Five Quick Tips for Autodesk Inventor Assemblies

Avengers Assemble!
Marvel Comics

Over the course of the last few months, I've created tips of things that I thought others might find useful.  So far, I've created one for sketching, and part features  Now for the next step in the series, five Autodesk Inventor Assembly tips.

I've stated it in my previous tips, but I'll say it again.  These aren't in an order, of preference, just the order I jotted them down in.  Take the ones you like, and use them in any way you like!

1) Granted, this a bit of a repeat from part modeling, but this tip works well assemblies as well.  And that's the "Select Other" tool.

When assembling components, Inventor allows us to rotate components while adding constraints, I use this all the time, especially with my 3DConnexion device.

However, there are plenty of times that I don't want to rotate the parts when adding constraints, and this is where select other can come in real handy.
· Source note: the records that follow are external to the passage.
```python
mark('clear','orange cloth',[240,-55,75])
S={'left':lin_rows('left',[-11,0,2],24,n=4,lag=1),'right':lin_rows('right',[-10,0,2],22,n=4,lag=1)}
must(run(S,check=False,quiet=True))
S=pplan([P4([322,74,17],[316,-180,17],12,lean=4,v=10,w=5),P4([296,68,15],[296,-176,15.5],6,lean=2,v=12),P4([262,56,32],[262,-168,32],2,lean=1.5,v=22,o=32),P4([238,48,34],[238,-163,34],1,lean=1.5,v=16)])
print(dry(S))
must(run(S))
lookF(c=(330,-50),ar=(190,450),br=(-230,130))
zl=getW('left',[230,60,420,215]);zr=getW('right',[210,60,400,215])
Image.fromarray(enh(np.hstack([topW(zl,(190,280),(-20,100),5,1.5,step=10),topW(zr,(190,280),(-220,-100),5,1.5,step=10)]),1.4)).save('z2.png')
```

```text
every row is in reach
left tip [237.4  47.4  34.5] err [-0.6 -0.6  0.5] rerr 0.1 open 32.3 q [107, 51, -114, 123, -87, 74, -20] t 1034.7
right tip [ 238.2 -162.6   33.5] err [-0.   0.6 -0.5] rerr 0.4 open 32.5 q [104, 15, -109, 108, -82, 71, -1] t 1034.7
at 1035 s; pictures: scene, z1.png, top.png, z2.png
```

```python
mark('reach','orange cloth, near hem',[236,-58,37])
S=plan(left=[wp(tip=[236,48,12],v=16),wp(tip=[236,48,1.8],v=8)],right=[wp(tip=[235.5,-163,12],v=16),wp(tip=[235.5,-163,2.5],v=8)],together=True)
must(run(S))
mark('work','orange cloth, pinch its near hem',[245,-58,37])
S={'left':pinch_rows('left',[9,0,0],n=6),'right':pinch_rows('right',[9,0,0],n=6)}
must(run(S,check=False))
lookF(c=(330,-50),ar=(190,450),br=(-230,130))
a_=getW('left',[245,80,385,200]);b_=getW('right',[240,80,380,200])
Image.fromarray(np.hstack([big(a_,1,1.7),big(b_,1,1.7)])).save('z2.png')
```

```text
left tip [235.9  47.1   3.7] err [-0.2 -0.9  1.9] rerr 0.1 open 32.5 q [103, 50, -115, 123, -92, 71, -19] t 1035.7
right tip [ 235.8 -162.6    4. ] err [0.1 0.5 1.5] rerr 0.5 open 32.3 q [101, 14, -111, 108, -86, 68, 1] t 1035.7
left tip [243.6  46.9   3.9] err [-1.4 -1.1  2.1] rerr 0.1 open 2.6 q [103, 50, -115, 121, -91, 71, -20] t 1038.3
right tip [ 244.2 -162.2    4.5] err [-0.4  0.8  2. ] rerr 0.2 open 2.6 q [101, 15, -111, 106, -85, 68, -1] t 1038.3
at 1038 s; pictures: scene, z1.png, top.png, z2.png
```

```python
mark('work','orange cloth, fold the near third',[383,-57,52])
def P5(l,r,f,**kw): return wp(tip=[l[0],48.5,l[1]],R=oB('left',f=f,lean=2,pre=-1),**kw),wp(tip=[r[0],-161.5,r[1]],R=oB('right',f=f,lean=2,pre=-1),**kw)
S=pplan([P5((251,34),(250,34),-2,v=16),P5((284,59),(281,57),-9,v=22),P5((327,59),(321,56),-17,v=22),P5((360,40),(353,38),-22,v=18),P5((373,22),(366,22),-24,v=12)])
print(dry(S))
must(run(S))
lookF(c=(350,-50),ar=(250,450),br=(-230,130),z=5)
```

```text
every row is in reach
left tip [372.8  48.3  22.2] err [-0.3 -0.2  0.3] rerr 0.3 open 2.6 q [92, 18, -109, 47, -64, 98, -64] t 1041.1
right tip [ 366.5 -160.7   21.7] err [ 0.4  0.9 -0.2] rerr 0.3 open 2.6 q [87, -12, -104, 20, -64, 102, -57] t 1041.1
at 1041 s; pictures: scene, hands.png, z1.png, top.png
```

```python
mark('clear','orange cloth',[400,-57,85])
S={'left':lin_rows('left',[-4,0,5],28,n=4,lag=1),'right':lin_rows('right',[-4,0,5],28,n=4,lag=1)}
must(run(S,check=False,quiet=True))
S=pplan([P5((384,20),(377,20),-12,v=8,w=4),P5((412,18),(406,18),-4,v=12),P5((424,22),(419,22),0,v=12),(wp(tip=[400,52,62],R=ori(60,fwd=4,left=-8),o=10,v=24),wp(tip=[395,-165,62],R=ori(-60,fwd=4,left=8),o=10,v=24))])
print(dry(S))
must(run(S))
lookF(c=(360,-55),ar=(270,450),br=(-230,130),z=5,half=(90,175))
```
2) Other times when adding constraints, I need to place a lot of constraints quickly.  This is particularly true of insert constraints.

Inventor has another way of placing constraints that has been around as long as I can remember, but seems to have been lost over time.

That method is the Alt+Drag method.

In short, select the geometry to be constrained while pressing the "Alt" key, and the appropriate constraint can be selected.  Drag the constraint to the mating part, release the Alt key, and the constraint is placed.  All done without touching the constraint icon.

The act of using Alt+Drag

It's not a big time saver for a few constraints, but when placing several, it starts to add up.

3) Another tip I picked up over the last few years came from users who worked with a lot of sheet metal.  It's a creative use of the Flush constraint.

When selecting a small edge to be mated to another, it can be difficult to get the desired face.  Mate, being as flexible as it is, can start picking edges and points near the edge of the face.  It makes it tricky to get what you want.

One option is to use the Select Other tool, just like I mentioned in Step 1, but there's another approach that I think might help everyone out.

That approach is the Flush constraint only see faces.  Starting with that as a constraint, will easily pick the face.  All that is left to do is switch it to Mate once the face is selected.

This can be a huge time, and patience!


Here's a tip on using a flush constraint to pick a narrow face

4) This one has happened to me more times than I want to admit. I've started out with two parts that I swear are totally identical.  I have those components constrained into place, and everything is just about set....

Then I realize that there's one feature that makes one instance of the part different from the other...

Classic.  Two parts I thought were the same, and I realize they're not when they're already placed.

Fortunately, there's a tool called Save and Replace Component.  It's located on the Productivity flyout, and it's perfect for exactly this situation.

Locating the Save and Replace Component tool.
Save and Replace Component creates a brand new copy of the existing part, and swaps the new part for the old.

The bonus?  No constraints are lost, and you can quickly make the changes that make the part unique!

The result with very little inconvenience! 


5) Finishing up the assembly tips, one last one is a tip for a set of features introduced in Inventor 2014, but might have gotten lost in the forest that's created by so many new features.

It's not available in 2013 or earlier, so sorry for those on the older versions.

All of these sets are from the same group, so I'm combining them in together as a "super tip".

First, is to drag a part using the Free Move command.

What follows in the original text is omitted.